Теплым апрельским вечером в небольшом ресторанчике «Розовое облако, освещенное первыми лучами солнца», славящимся своим домашним пивом, — его варили прямо в подвале ресторана, делал это настоящий умелец, мастер не только по пиву, но и винам — гнал дивные вина из слив, черешни, малины — плодов и ягод известных, а также вина очень редкие, из горной земляники, например.
— Давно мы не виделись, Эйген, — произнес Зорге укоризненно, — а еще, называется, друзья.
— Чертова работа, — Отт выругался, — она перечеркивает всю личную жизнь, — поднял кружку, наполненную темным густым пивом. — Пиво ведь имеет отношение к личной жизни?
— Самое прямое, — ответил Зорге с невозмутимым лицом.
— У меня полным полно очень ответственных заданий, — пожаловался Отт, — оттуда вон, — он потыкал мокрым от пива пальцем вверх, — из канцелярии самого фюрера.
— Это хорошо, Эйген, но про ужины с друзьями все равно не надо забывать.
— Виноват! — Отт поднес кружку ко рту и в один присест, махом, осушил ее до дна. — Критику признаю.
К их столу поспешно подскочил официант и вновь наполнил кружку Отта пивом. Эйген немедленно ухватил кружку за ручку и опять поднес ее к губам, но пить не стал, лишь затянулся дразнящим крепким духом пива и пробормотал восхищенно:
— Ну просто райский запах! Аро-ма-ат.
— Вряд ли рай пахнет пивом, — насмешливо сощурился Зорге, — там, согласно Библии, совсем другие ароматы. А насчет остального все так и есть — здесь варят лучшее в Токио домашнее пиво. Запах у него — соответственный.

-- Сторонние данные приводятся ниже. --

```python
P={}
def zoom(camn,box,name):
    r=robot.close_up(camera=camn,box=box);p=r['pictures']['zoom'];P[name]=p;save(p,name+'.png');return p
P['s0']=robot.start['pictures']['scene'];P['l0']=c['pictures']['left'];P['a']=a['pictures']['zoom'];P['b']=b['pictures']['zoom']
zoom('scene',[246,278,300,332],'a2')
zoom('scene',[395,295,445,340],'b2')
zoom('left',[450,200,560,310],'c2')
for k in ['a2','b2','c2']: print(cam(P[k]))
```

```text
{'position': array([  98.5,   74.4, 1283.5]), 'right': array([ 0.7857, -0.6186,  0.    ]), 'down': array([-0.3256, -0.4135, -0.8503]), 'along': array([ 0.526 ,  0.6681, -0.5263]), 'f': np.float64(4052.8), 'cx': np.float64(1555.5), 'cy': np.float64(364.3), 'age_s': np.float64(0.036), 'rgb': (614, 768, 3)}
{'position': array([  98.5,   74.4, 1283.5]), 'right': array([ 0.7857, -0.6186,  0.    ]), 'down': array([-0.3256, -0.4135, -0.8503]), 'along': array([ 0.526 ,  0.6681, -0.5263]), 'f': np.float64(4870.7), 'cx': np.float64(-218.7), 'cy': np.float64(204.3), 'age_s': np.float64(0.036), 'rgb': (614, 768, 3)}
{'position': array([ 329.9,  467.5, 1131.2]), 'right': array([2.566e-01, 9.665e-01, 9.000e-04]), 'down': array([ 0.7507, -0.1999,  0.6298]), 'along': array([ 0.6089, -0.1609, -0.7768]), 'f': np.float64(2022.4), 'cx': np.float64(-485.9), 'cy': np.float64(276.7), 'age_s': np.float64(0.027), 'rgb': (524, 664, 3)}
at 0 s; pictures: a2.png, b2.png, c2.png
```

— Про заявление Хироты слышал? — спросил Отт.
— Насчет заключения пакта с рейхом? Да. Надо сделать все зависящее, чтобы это произошло как можно скорее.
— Ко мне пришло секретное поручение из Берлина, — Отт понизил голос и оглянулся, — прощупать, насколько серьезны намерения Хироты.
— Мне кажется, Эйген, они серьезны.
— А Берлину так не кажется, Рихард, — проговорил Отт неожиданно обиженно. — Мне нужна твоя помощь.
— Всегда готов, Эйген.
— У тебя большие связи в Токио, Рихард…
— Не преувеличивай, Эйген, — Зорге сделал предостерегающий от захваливаний жест, — перестань!
— Я говорю, что знаю. Помоги мне, Рихард, по своим каналам узнать, насколько Хирота искренен и как далеко готов пойти.
— Нет проблем, Эйген. Сделаю все, что ты скажешь.
— Только имей в виду — об этом поручении не знает даже посол Дирксен.